For teens, texting crowds out books, TV
For today’s teens, “time on digital media has displaced time once spent enjoying a book or watching TV,” concludes Jean Twenge, author of iGen and a San Diego State psychology professor.
“Less than 20 percent of U.S. teens report reading a book, magazine or newspaper daily for pleasure, while more than 80 percent say they use social media every day,” her new study finds.
Twelfth-graders average “nearly two hours a day texting, just over two hours a day on the internet — which included gaming — and just under two hours a day on social media,” said Twenge. There’s not much time for anything else.

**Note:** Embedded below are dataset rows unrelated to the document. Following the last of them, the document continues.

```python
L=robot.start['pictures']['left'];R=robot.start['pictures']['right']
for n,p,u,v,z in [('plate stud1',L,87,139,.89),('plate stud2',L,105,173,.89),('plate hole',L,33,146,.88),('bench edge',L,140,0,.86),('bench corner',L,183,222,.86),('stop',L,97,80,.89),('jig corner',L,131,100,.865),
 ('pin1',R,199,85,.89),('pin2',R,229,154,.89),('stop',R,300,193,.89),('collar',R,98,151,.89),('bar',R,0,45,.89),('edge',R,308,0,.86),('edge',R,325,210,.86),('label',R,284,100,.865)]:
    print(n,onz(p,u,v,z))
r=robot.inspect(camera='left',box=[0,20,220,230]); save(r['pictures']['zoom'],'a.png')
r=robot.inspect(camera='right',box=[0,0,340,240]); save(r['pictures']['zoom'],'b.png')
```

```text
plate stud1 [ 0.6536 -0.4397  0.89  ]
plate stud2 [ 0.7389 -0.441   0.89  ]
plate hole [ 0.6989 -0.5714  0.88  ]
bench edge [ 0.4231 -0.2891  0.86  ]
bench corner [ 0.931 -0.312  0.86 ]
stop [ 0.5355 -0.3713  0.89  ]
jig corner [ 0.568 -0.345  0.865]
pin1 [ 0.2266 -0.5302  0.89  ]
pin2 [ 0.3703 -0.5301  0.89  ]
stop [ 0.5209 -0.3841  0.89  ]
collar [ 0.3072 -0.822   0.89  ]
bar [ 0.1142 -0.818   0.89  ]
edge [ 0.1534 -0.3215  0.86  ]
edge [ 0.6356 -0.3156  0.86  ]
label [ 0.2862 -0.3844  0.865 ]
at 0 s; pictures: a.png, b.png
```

“The decline in reading print media was especially steep,” notes Science Daily.
In the early 1990s, 33 percent of 10th-graders said they read a newspaper almost every day. By 2016, that number was only 2 percent. In the late 1970s, 60 percent of 12th-graders said they read a book or magazine almost every day; by 2016, only 16 percent did. Twelfth-graders also reported reading two fewer books each year in 2016 compared with 1976, and approximately one-third did not read a book (including e-books) for pleasure in the year prior to the 2016 survey, nearly triple the number reported in the 1970s.
Teens’ attention spans are too short to read complex texts, said Twenge.
Maryanne Wolf, a cognitive neuroscientist, realized she’d lost “cognitive patience” when she tried rereading a favorite book, writes Laura Miller on Slate. Wolf worried the internet had eroded her “knack for sustained, deep reading,” she writes in Reader, Come Home: The Reading Brain in a Digital World.
Wolf resolved to allot a set period every day to reread a novel she had loved as a young woman, Hermann Hesse’s Magister Ludi. . . . She had to force herself to wrangle the novel’s “unnecessarily difficult words and sentences whose snakelike constructions obfuscated, rather than illuminated, meaning for me.” The narrative action struck her as intolerably slow.
Nicholas Carr raises the same problem in his 2010 book The Shallows: What the Internet Is Doing to Our Brains, writes Miller.
Whenever he tried to read anything substantial, Carr wrote, “I get fidgety, lose the thread, begin looking for something else to do. … The deep reading that used to come naturally has become a struggle.”
Reader, Come Home includes advice for educators on improving students’ deep-reading skills and digital literacy, writes Miller. Wolf hopes “biliterate” children will achieve fluency “in both the skimming, ‘grasshopper’ style of reading fostered by digital media and the immersive, deep, reflective reading associated with print books.”